- David Dykes
- January 23, 2017
Pinnacle Financial Partners Inc., the holding company and parent of Pinnacle Bank, and BNC Bancorp, the holding company and parent of Bank of North Carolina, jointly announced a definitive agreement through which BNC will merge into Pinnacle in an all-stock transaction estimated at $1.9 billion.
Upon completion of the merger, Pinnacle will merge Bank of North Carolina into Pinnacle Bank.
The merger will create a four-state footprint concentrated in 12 of the largest urban markets in the Southeast, adding significant presence in Greenville-Spartanburg, Charleston, Charlotte, Raleigh, Greensboro, and Winston-Salem to Pinnacle’s Tennessee franchise. On a pro forma basis, Pinnacle is expected to be a top 50 public U.S. banking franchise by assets, with $20 billion in assets, $14 billion in loans and $15 billion in deposits.
Pinnacle will operate the Carolinas and Virginia region out of BNC’s existing corporate headquarters in High Point, N.C.
In 2015, BNC said it would acquire several CertusBank branches in Greenville and elsewhere in the Upstate as Certus sold or closed its remaining operations.
Richard D. “Rick” Callicutt II, BNC’s president and chief executive officer, will be named chairman of the Carolinas and Virginia region and join Pinnacle’s board along with three other BNC directors. David B. Spencer, BNC’s senior executive vice president and chief financial officer, will be named executive vice president supporting Callicutt in growing the firm’s presence in the Carolinas and Virginia and working in the combined company’s treasury and corporate finance areas.
“BNC represents the single best platform to expand our presence in urban, high-growth metropolitan markets,” Pinnacle President and CEO M. Terry Turner said. “This merger is consistent with Pinnacle’s strategy to become the dominant bank in Southeastern commercial banking. BNC’s success can be attributed to its experienced financial services professionals and the culture they have created. I have admired Rick’s leadership and the significant growth he and the entire BNC team have achieved. I am very excited that we will be on the same team.”
Under the terms of the merger agreement, BNC shareholders will receive 0.5235 shares of Pinnacle common stock for every BNC share. All fractional shares will be cashed out as of the closing. Additionally, BNC’s outstanding stock options will be fully vested upon consummation of the merger, and all outstanding BNC options that are unexercised prior to the closing will be cashed out based on Pinnacle’s 10 trading-day average closing price ending on the trading day immediately preceding the closing date.
Based on Pinnacle’s 20-day trailing average closing price as of Jan. 20, the transaction is valued at approximately $35.70 per share, or $1.9 billion.

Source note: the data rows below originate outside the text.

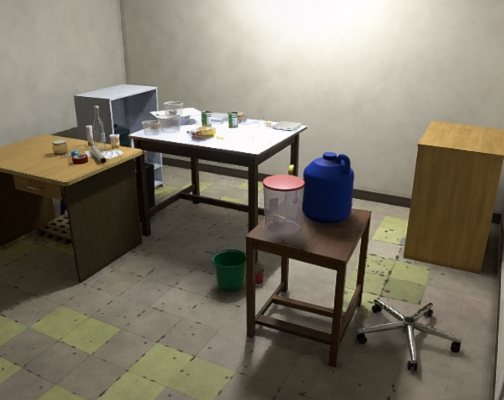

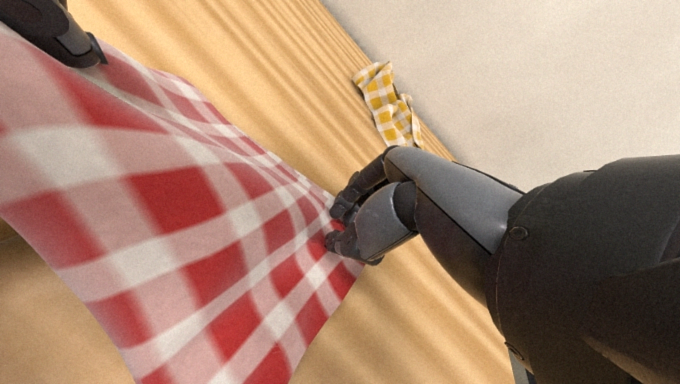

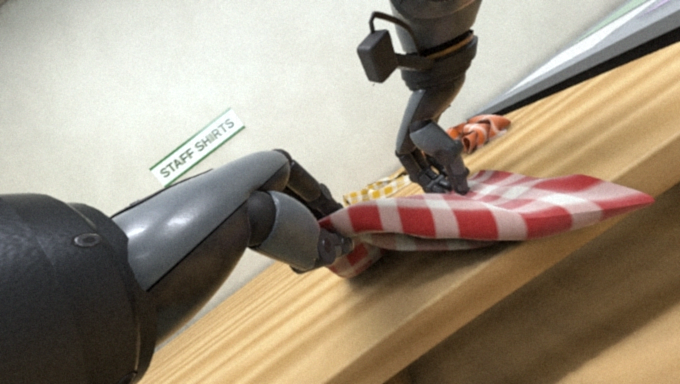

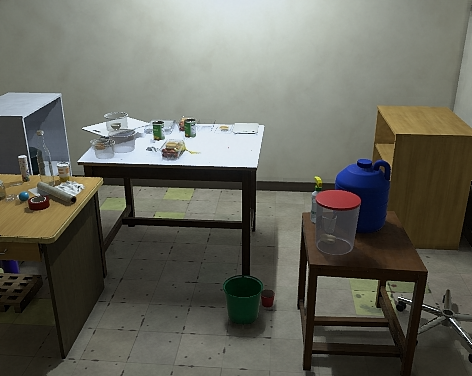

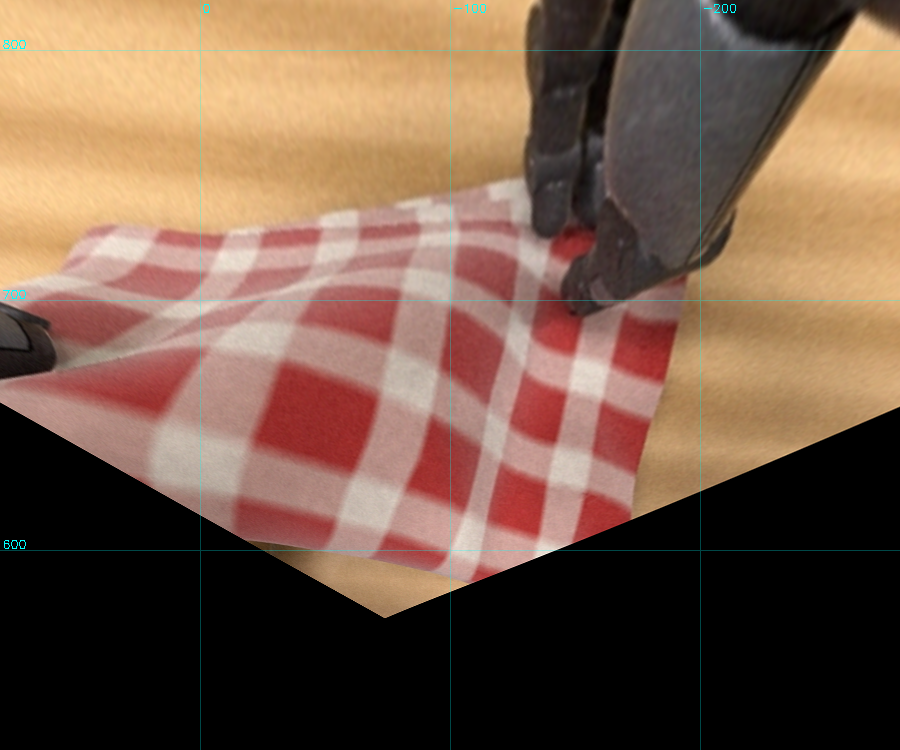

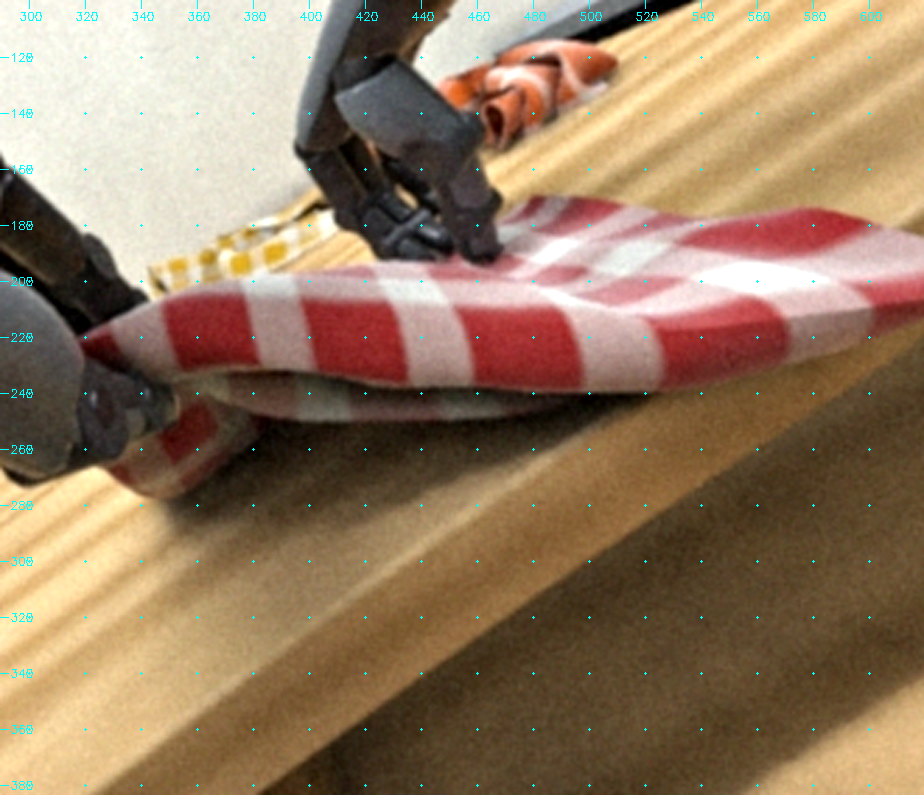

“Both we and Pinnacle have been committed to the idea that the Southeast deserves an impactful financial services firm with significant scale that operates with the culture of a community bank with local decision making led by banking professionals that are experienced and established in each market,” Callicutt said. “Bringing two of the Southeast’s best community banks together is a great thing for the region. By joining firms, Pinnacle and BNC can leverage each other’s competitive strengths and offer clients a broader array of superior banking services.”
The proposed merger has been approved unanimously by each company’s board of directors and is expected to close in the third quarter of 2017. The merger is subject to customary closing conditions, including required regulatory approvals and the approval of both Pinnacle and BNC shareholders.
Pinnacle anticipates the transaction, with cost savings fully phased in and other adjustments, to be accretive to its 2018 earnings per share by approximately 10 percent, excluding acquisition-related and integration costs associated with the transaction.